RECHAZO. Durante los últimos años la ciudadanía ha demostrado en múltiples ocasiones su desaprobación a la clase política en general.
Hace un año, las proyecciones sobre la política peruana iban por dos caminos. En uno, un presidente débil era rápidamente vacado por una oposición cada vez más radicalizada; en el otro, la polarización de las fuerzas políticas facilitaba la captura sigilosa del poder por parte del presidente y su partido.
El precedente de la crisis constante durante el anterior quinquenio hacía presumir que, eventualmente, una fuerza tendría que prevalecer sobre la otra, aunque sea momentáneamente. Y es que, abiertas las puertas de la vacancia o el cierre del congreso, la fragmentación congresal y la polarización discursiva parecían alimentar los apetitos cortoplacistas de las distintas fuerzas políticas.
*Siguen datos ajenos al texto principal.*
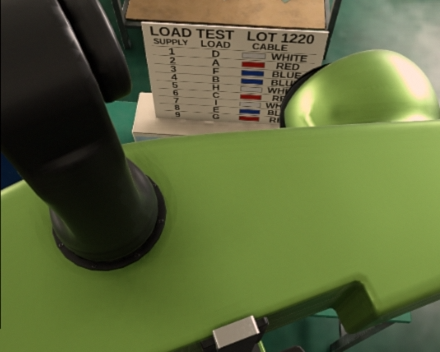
Lo que hemos atestiguado, sin embargo, parece combinar ambos escenarios sin que el oficialismo ni la oposición se impongan. En efecto, la oposición optó por una estrategia ofensiva incluso desde antes de la toma de posesión. En un año hemos visto como se han lanzado acusaciones de fraude electoral, seguidas por continuos intentos de vacancia e interpelaciones ministeriales, e incluso, aunque marginalmente, llamados a golpes de estado e intervenciones extranjeras. Suena a exageración, pero así están las cosas.
No obstante, detrás del ruido camuflado de preocupación democrática, el quehacer del Congreso ha resaltado por los acuerdos entre tirios y troyanos para favorecer intereses menudos, desregular la informalidad, y, sobre todo, concentrar atribuciones en lo que erróneamente consideran “el primer poder del Estado”.
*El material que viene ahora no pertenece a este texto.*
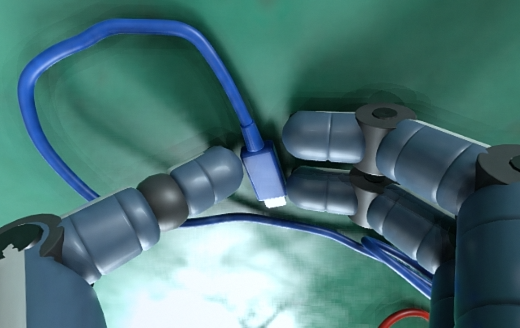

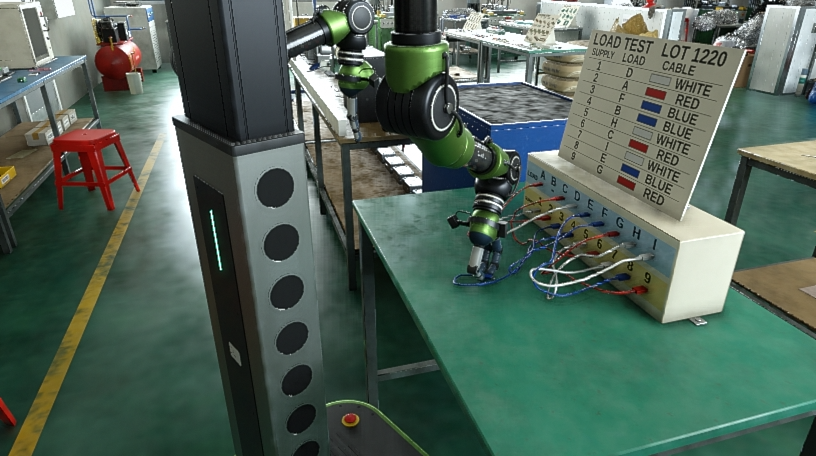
En la otra orilla, el presidente Castillo camufla sus debilidades acusando a la oposición de querer frenar al “gobierno del pueblo”, sin embargo, su administración no se diferencia sustantivamente de la vocación particularista de quienes lo critican. Por ahora, la mejor aliada de su impericia para gobernar ha sido la polarización y la radicalización discursiva de la oposición.
"El gobernante que aspiraba a cambiarlo todo ha terminado sin un rumbo claro.
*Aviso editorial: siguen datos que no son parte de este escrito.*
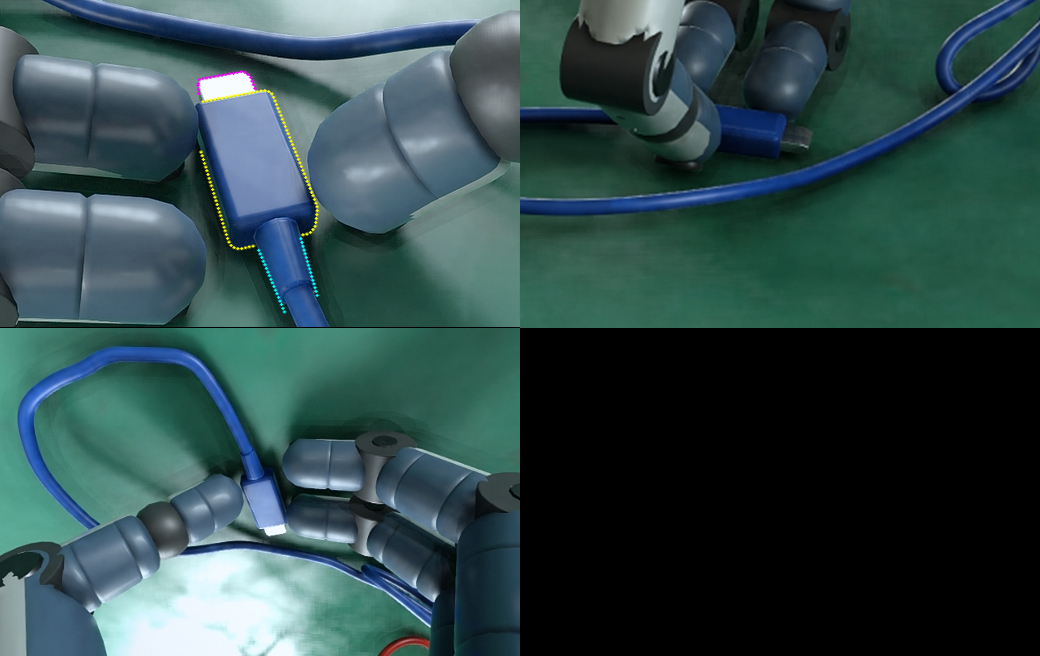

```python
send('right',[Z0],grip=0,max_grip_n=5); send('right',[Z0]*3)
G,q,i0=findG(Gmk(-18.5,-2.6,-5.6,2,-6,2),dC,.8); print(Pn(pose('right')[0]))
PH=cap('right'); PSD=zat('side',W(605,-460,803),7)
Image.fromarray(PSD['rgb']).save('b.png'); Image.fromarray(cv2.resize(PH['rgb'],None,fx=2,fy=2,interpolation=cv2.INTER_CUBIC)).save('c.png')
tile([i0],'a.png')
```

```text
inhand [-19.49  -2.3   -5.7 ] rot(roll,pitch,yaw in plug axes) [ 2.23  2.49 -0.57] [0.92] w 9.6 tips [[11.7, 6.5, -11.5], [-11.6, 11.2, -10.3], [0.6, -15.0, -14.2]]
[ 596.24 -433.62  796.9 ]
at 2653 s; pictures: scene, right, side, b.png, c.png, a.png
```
Para sus devotos seguidores cualquier crítica es golpismo, para sus aliados hay un “acompañamiento crítico”, y para un sector importante de la población sigue siendo menos peligroso que tener a un nuevo Manuel Merino como presidente. Cobijado por esta contradicción, el gobernante que aspiraba a cambiarlo todo ha terminado sin un rumbo claro, administrando pequeñeces y repartiendo puestos entre allegados y paisanos.
Este gobierno no es ni de asomo el más corrupto o patrimonialista de nuestra historia. Está más cerca de los chanchullos y repartijas propias de los gobiernos locales que de esquemas de megacorrupción como Lava Jato o del copamiento del Estado al estilo aprista en los años ochenta. Sin embargo, eso no lo hace menos dañino, sino que expresa el pequeño espacio sobre el cual se mueven los anhelos presidenciales.
ENCUESTAS. El 74% de personas desaprueba la gestión de Pedro Castillo, y 20% la aprueba, según el sondeo de Ipsos de julio.
Foto: OjoPúblico / Archivo
Lo que prospera son agendas y pretensiones tan minúsculas similares a las de los 130 congresistas, capaces de sesionar hasta altas horas de la madrugada para sacarle provecho al tiempo y aprobar contrarreformas entre gallos y medianoche. Y es que hasta en esas pillerías se parecen oficialistas y opositores: uno rehuyéndole a las entrevistas y los otros valiéndose de triquiñuelas para evitar la presencia de la prensa en el hemiciclo. Al final del día, el griterío no esconde sus afinidades.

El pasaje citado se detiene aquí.